Dropping support for 2.7 in 2020
Thomas Kluyver
takowl at gmail.com
Mon Jul 4 05:38:50 EDT 2016
I'd like to revive this discussion with a bit of added context. We
(principally people from IPython/Jupyter, Matplotlib, Sympy and Scikit-bio)
are putting together a statement for Scientific Python community projects
to signal that we're not planning to maintain Python 2 support forever.
We're saying that we will end Python 2 support in or before 2020, to
correspond with the end of support for Python 2.7 itself.
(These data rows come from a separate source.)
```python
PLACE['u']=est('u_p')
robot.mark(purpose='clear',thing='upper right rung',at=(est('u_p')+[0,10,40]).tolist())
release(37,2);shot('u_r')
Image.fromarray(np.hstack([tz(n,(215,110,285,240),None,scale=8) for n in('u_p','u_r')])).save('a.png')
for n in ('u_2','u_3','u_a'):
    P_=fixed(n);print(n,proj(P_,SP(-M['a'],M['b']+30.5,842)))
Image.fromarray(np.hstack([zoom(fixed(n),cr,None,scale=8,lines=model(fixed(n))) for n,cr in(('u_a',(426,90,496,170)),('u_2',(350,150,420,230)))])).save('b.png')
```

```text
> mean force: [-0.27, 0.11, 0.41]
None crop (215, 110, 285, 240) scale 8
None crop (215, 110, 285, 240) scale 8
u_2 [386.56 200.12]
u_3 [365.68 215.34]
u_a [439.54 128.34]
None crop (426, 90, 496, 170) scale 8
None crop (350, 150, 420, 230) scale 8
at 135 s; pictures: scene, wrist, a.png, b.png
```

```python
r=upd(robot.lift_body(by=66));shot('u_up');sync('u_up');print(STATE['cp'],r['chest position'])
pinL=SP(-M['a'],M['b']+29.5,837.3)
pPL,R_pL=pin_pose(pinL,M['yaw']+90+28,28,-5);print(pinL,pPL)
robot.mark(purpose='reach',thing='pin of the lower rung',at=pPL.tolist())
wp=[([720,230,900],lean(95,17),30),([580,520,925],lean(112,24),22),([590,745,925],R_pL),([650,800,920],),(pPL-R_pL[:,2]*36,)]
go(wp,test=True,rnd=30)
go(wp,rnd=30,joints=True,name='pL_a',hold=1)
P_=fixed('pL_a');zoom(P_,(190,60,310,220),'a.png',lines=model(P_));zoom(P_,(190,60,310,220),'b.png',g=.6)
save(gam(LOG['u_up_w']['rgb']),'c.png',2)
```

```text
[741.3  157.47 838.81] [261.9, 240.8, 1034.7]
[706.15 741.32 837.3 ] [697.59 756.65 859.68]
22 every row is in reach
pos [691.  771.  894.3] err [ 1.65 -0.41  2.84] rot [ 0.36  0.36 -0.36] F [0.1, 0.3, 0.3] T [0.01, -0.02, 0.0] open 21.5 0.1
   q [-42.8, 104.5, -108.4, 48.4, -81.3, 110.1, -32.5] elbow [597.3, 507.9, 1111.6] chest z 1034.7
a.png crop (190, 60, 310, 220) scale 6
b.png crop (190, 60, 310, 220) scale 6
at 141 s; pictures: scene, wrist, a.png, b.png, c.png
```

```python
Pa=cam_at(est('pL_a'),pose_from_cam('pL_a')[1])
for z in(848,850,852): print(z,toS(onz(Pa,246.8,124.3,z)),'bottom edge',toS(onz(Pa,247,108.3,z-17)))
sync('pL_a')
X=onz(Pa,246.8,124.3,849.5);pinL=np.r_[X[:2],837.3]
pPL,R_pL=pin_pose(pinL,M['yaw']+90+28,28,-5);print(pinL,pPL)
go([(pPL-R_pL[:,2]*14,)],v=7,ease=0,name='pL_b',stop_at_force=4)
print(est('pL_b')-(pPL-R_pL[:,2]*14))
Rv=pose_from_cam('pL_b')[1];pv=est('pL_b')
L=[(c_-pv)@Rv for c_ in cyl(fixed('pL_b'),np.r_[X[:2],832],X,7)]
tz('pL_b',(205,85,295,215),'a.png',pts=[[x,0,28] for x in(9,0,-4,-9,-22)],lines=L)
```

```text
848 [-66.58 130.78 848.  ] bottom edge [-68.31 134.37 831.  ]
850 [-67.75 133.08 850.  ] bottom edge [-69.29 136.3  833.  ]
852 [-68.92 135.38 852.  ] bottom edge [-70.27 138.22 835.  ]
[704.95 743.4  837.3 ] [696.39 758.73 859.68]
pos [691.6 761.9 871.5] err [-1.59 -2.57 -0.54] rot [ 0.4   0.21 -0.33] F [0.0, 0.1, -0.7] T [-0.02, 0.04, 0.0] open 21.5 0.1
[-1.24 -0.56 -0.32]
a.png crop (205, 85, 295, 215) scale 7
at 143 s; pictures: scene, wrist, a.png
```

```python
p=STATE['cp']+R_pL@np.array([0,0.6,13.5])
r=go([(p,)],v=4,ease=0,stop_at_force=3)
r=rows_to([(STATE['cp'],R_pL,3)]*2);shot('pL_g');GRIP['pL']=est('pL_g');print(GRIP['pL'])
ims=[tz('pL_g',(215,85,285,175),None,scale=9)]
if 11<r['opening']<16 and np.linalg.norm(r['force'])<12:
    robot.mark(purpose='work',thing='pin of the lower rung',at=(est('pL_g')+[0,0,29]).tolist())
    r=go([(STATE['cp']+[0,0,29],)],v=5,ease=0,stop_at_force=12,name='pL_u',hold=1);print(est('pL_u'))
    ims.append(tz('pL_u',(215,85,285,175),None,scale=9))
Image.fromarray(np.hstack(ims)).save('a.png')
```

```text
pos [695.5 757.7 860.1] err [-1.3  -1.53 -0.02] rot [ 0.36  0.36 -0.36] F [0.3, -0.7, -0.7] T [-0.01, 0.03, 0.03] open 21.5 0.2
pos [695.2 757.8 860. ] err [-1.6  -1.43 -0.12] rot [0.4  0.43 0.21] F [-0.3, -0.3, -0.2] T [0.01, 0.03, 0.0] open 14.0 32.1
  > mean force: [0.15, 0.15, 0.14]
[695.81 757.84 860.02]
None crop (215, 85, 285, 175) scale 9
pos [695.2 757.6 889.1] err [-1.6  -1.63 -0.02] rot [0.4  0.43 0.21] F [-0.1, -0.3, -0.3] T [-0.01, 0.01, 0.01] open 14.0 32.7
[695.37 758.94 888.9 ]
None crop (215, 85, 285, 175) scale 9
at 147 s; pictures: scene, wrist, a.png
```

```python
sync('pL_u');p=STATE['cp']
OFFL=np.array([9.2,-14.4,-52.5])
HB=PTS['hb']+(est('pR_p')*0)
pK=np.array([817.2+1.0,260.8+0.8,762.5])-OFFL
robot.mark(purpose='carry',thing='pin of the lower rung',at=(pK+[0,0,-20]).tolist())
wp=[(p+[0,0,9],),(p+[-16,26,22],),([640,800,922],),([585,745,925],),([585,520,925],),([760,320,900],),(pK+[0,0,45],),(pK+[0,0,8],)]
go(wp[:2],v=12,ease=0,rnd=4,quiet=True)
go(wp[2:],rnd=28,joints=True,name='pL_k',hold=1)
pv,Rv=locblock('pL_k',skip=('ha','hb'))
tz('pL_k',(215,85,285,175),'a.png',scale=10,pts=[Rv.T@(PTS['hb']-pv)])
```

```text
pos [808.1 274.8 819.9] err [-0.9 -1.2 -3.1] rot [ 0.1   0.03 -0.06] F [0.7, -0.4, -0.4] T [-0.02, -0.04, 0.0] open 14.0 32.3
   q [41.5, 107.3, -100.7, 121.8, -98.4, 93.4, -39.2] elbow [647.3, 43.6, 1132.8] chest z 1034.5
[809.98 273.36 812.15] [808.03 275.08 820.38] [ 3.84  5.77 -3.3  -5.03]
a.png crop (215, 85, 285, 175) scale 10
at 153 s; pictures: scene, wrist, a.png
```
http://python3statement.github.io/
The more projects that get on board with this, the better we can make the
case that researchers and users need Python 3 to be available. Then we can
all benefit from a reduced maintenance burden. So scikit-image wouldn't be
making a lone stand on this - there are a number of projects already
agreeing to drop Python 2 support by 2020, and we hope there will be more
soon.
Thanks,
Thomas
On Monday, 23 May 2016 04:30:21 UTC+1, Juan Nunez-Iglesias wrote:
>
> I would drop 2.7 sooner. NumPy/SciPy dropping it is the absolute cutoff,
> but there’s no reason why we can’t jump the gun (and lead rather than
> follow). Py2.7 users can make do with older releases. As Stéfan mentioned,
> this is not about erasing Py2.7 support, but not releasing new features on
> Py2.7. Very different. I envision that we stop producing Py2.7 releases
> after 0.13, but we call that an “LTS” release which will get bugfix
> backports until 2020.
>
> imho, with Py3.4 and especially Py3.5, Py3-only suddenly became very
> attractive. My three favourite features are type annotations, keyword-only
> arguments (these two together make it much easier to produce correct code
> and debug), and the @ matrix multiplication operator. The latter makes
> linear algebra code *so* *much* nicer to read and write, and we have our
> fair share in scikit-image. For my own projects, I am now Py3.5-only,
> always.
>
> Finally, as others have mentioned, but is worth restating:
> - Conda allows user-space installs of Python versions and packages, so you
> don’t ever depend on your sysadmin-controlled environment.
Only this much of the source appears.